Planning agents are repeat players. They learn the unwritten rules, know the planners, and understand which concerns to pre-empt. We tested this across 1,619 agents with 20 or more Dublin applications, controlling for development type, council and year.
The bottom-decile agent gets 73 per cent of applications through. The top-decile gets 96 per cent. That’s a 23-percentage-point spread that persists after controlling for everything observable about the case. The knowledge of how to navigate the system is real, privately held, and worth a lot of money.
Do individual planners make different calls on similar cases? The raw data suggests yes. Among 35 planners with 30 or more decisions in our dataset (concentrated in DLR and SDCC, where planner names are reliably extracted), the grant rate ranges from 75 per cent to 97 per cent. A 22-percentage-point spread.
| Council | Planners | Mean rate | Std dev | Min | Max |
|---|---|---|---|---|---|
| DLR | 13 | 82.3% | 4.2pp | 74.6% | 88.9% |
| SDCC | 25 | 89.4% | 6.1pp | 74.7% | 97.3% |
But the raw spread overstates genuine planner discretion. Planners don’t get random cases. Some handle more extensions, others get more apartments. Some cover areas with more contentious zoning. When we control for development type, geography, year, and the applicant’s agent, planner coefficients shrink by 27 per cent. The average absolute planner effect drops from 0.68 to 0.50 in the logistic regression.
That still leaves meaningful residual variation.

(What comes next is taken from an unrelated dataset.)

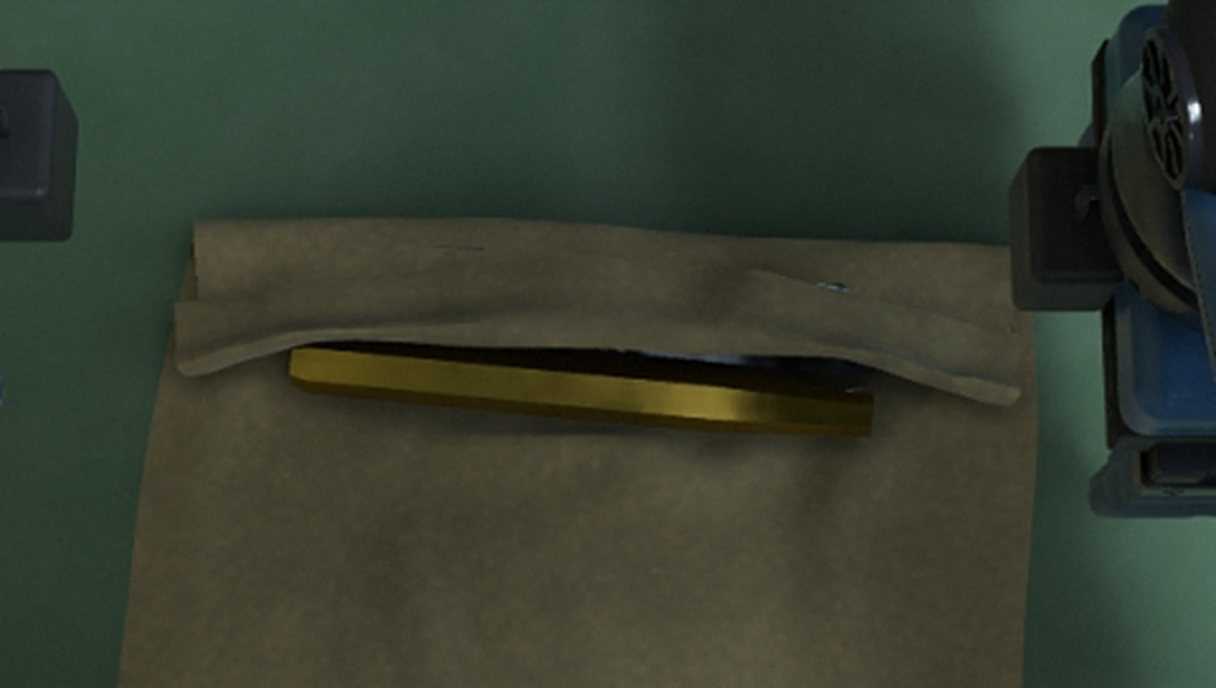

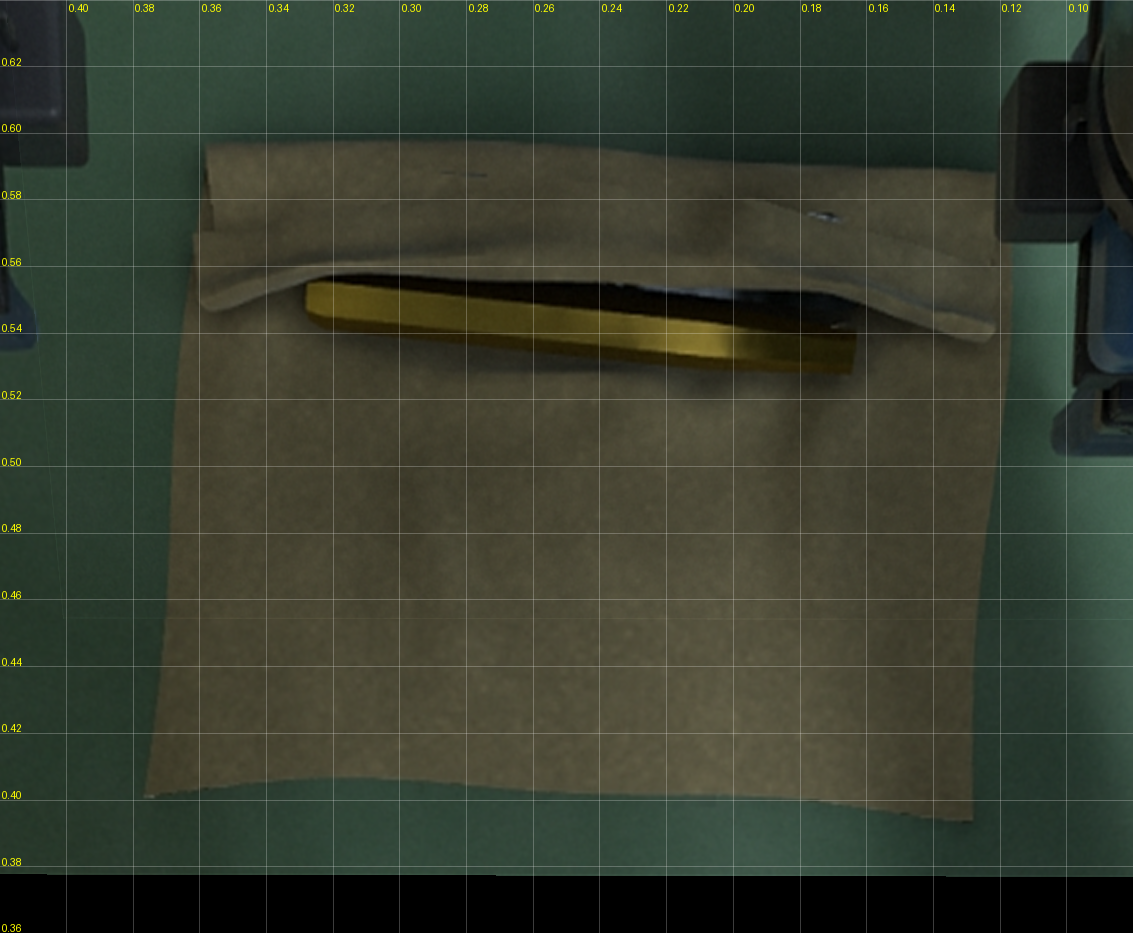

A planner one standard deviation above average in DLR (4.2 percentage points stricter than the council mean) will refuse cases that an average DLR planner would grant. Over a year’s caseload of 50–100 applications, that’s several extra refusals traceable to the individual, not the case.
In SDCC, where the standard deviation is wider (6.1pp), the planner effect is larger. The most permissive SDCC planner grants at 97 per cent; the strictest at 75 per cent. Even after controls shrink this gap, a chunk of it reflects genuine differences in how planners read “residential amenity” or “overdevelopment” — the same subjective factors that dominate the system overall.
When a council refuses an application, it cites specific development plan policies. But not all those policies carry weight on appeal. An Bord Plean√°la overturns council refusals 37 per cent of the time in Dublin. Some policies fare far worse.
| Policy clause | Cited | Overturned |
|---|---|---|
| Section 8.2.3.4 — Additional Accommodation | 12 | 83% |
| Section 8.2.3 — Residential Development | 13 | 69% |
| Section 8.2 — Development Management | 16 | 69% |
| DLR Dev Plan 2016-22 | 11 | 64% |
| Project Ireland 2040 NPF | 17 | 59% |
| Zoning Objective A | 30 | 53% |
Section 8.2.3.4 of the Dublin City Development Plan (Additional Accommodation in Existing Built-up Areas) gets overturned 83 per cent of the time. Councils cite it in 12 refusals; ABP reverses 10. Each reversal costs the applicant 7–8 months and thousands in appeal fees.
Nobody applies for a 10-storey building in Rathmines. Not because nobody wants to, but because everyone knows what would happen. The system’s heaviest hand isn’t in its refusals — it’s in the proposals that never materialise.
1,939 of 3,430 proposals are for a single dwelling. The drop to 2 units (343 proposals) is 82 per cent. By 10 units, 29 proposals. The refusal rate barely changes — the system doesn’t punish larger schemes more. Applicants have already self-selected out.
Appeals cost money, take time, and require knowledge of the system. We tested whether contestation is socially patterned by matching 76,755 Dublin applications with their deprivation score (Pobal HP Index) and measuring appeal rates across the spectrum.
The most deprived decile has an appeal rate of 1.4 per cent. The most affluent areas appeal at 3.1 per cent — more than twice as often. Third-party appeals (objections against grants) follow the same pattern: 1.5 per cent in affluent areas, 0.8 per cent in deprived areas.
The capacity to contest planning decisions is unevenly distributed. Affluent areas are better equipped to challenge outcomes they dislike — which helps explain why those areas stay low-density while areas with fewer resources to object absorb more change.